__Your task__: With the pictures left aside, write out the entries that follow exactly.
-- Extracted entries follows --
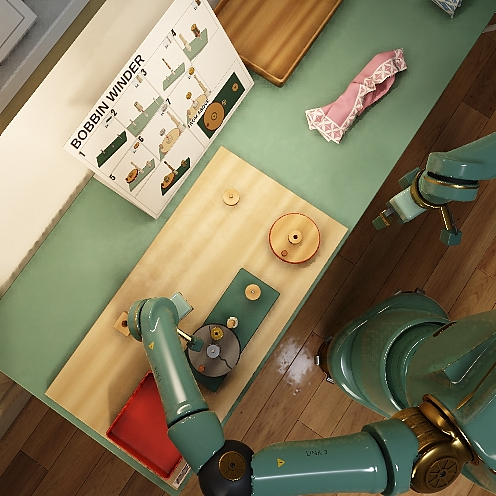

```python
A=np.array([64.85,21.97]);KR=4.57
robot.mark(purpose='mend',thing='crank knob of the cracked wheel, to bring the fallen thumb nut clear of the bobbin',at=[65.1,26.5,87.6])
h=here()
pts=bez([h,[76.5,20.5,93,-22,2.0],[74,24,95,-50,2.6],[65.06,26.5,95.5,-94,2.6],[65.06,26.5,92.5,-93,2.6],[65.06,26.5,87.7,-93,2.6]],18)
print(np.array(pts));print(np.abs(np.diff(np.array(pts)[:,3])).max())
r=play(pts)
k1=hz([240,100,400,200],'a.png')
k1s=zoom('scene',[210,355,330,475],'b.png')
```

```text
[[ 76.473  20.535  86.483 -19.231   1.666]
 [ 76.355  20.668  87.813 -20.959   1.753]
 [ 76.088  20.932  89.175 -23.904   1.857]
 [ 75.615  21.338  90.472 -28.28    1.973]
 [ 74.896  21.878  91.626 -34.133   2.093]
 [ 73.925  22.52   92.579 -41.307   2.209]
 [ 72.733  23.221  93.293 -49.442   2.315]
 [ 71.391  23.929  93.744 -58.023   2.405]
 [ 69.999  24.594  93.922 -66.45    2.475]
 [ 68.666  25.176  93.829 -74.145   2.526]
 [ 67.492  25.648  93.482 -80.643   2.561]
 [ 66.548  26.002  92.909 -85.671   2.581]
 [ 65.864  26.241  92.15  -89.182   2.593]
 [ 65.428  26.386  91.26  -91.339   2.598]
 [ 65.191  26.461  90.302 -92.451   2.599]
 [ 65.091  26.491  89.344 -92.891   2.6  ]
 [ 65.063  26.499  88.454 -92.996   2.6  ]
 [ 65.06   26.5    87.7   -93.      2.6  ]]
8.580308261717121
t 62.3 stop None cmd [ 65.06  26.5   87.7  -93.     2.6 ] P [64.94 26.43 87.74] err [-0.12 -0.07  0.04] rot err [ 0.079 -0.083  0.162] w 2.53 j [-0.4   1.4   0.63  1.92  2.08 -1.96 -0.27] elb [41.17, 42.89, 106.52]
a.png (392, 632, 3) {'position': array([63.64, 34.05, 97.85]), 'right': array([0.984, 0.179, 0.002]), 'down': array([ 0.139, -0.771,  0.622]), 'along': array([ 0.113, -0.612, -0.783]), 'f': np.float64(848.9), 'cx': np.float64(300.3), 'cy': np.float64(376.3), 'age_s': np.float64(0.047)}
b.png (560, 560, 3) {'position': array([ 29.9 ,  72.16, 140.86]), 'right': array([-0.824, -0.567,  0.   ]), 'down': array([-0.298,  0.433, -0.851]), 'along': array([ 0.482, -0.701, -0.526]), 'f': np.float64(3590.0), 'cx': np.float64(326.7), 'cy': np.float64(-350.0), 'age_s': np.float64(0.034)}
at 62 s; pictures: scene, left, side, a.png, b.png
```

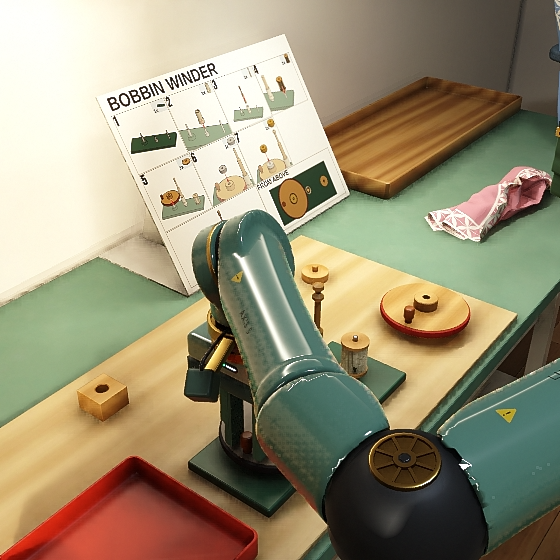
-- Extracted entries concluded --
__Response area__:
```python
A=np.array([64.85,21.97]);KR=4.57
robot.mark(purpose='mend',thing='crank knob of the cracked wheel, to bring the fallen thumb nut clear of the bobbin',at=[65.1,26.5,87.6])
h=here()
pts=bez([h,[76.5,20.5,93,-22,2.0],[74,24,95,-50,2.6],[65.06,26.5,95.5,-94,2.6],[65.06,26.5,92.5,-93,2.6],[65.06,26.5,87.7,-93,2.6]],18)
print(np.array(pts));print(np.abs(np.diff(np.array(pts)[:,3])).max())
r=play(pts)
k1=hz([240,100,400,200],'a.png')
k1s=zoom('scene',[210,355,330,475],'b.png')
```

```text
[[ 76.473  20.535  86.483 -19.231   1.666]
 [ 76.355  20.668  87.813 -20.959   1.753]
 [ 76.088  20.932  89.175 -23.904   1.857]
 [ 75.615  21.338  90.472 -28.28    1.973]
 [ 74.896  21.878  91.626 -34.133   2.093]
 [ 73.925  22.52   92.579 -41.307   2.209]
 [ 72.733  23.221  93.293 -49.442   2.315]
 [ 71.391  23.929  93.744 -58.023   2.405]
 [ 69.999  24.594  93.922 -66.45    2.475]
 [ 68.666  25.176  93.829 -74.145   2.526]
 [ 67.492  25.648  93.482 -80.643   2.561]
 [ 66.548  26.002  92.909 -85.671   2.581]
 [ 65.864  26.241  92.15  -89.182   2.593]
 [ 65.428  26.386  91.26  -91.339   2.598]
 [ 65.191  26.461  90.302 -92.451   2.599]
 [ 65.091  26.491  89.344 -92.891   2.6  ]
 [ 65.063  26.499  88.454 -92.996   2.6  ]
 [ 65.06   26.5    87.7   -93.      2.6  ]]
8.580308261717121
t 62.3 stop None cmd [ 65.06  26.5   87.7  -93.     2.6 ] P [64.94 26.43 87.74] err [-0.12 -0.07  0.04] rot err [ 0.079 -0.083  0.162] w 2.53 j [-0.4   1.4   0.63  1.92  2.08 -1.96 -0.27] elb [41.17, 42.89, 106.52]
a.png (392, 632, 3) {'position': array([63.64, 34.05, 97.85]), 'right': array([0.984, 0.179, 0.002]), 'down': array([ 0.139, -0.771,  0.622]), 'along': array([ 0.113, -0.612, -0.783]), 'f': np.float64(848.9), 'cx': np.float64(300.3), 'cy': np.float64(376.3), 'age_s': np.float64(0.047)}
b.png (560, 560, 3) {'position': array([ 29.9 ,  72.16, 140.86]), 'right': array([-0.824, -0.567,  0.   ]), 'down': array([-0.298,  0.433, -0.851]), 'along': array([ 0.482, -0.701, -0.526]), 'f': np.float64(3590.0), 'cx': np.float64(326.7), 'cy': np.float64(-350.0), 'age_s': np.float64(0.034)}
at 62 s; pictures: scene, left, side, a.png, b.png
```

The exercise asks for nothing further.